Published
September 14, 2024
She is the Anna Livia Plurabelle of UK fashion, the eternal life force that every young designer dreams of launching into. Roksanda, Craig Green, Gareth Pugh, Charles Jeffrey and House of Holland are among the talents that Kennedy, born in Newcastle but raised in Sicily, has unearthed.
Every season, London's critics flock to the shows at Fashion East. This Friday was no exception. As is tradition, the shows were held inside the ever-destroyed hipster brewery Truman Brewery. There they were treated to a spectacular display by five designers: an installation, a presentation and three catwalk outings.
This was not necessarily a vintage season, but still one knew that many of the ideas showcased by these young talents would filter into shows on the mainland and in New York next season.
One entered through an installation by shoe designer Kitty Shukman, of just six models, two of them perched on a charred tree, as if left over from an eruption of Vesuvius.

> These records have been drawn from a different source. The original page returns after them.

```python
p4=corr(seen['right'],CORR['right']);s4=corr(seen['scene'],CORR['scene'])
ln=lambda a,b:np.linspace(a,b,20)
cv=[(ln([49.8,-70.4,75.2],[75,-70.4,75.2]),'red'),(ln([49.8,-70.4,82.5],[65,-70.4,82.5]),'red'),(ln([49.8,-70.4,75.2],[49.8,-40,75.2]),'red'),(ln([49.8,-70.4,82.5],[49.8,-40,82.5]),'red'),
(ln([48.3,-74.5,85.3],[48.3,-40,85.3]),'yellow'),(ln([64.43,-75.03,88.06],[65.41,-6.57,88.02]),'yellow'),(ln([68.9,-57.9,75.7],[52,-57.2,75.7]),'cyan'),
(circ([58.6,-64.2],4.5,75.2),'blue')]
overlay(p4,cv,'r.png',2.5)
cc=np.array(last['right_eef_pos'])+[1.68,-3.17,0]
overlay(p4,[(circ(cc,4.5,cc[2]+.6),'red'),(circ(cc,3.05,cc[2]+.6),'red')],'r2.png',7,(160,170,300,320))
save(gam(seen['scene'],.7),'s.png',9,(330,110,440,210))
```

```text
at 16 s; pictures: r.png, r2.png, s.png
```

Two of the cast members looked away from the audience, their backs carved into the shape of gothic crosses surrounded by feathered wings. They all wore the same footwear from their Again brand: Infinity Slides with an EVA layer in six different colors. Titled “Positive Energy,” the setting, according to the show, was designed to suggest “the physical creation of a seed of hope that Kitty nurtured during a debilitating depressive episode struggling with her mental health.”
A Cordwainers graduate who has worked at Yeezy (where she created the Derrick Rose sneaker) and a designer who has advised Balenciaga, Burberry, Crocs and Justin Bieber, among others, Shukman undoubtedly has a bright future ahead of her.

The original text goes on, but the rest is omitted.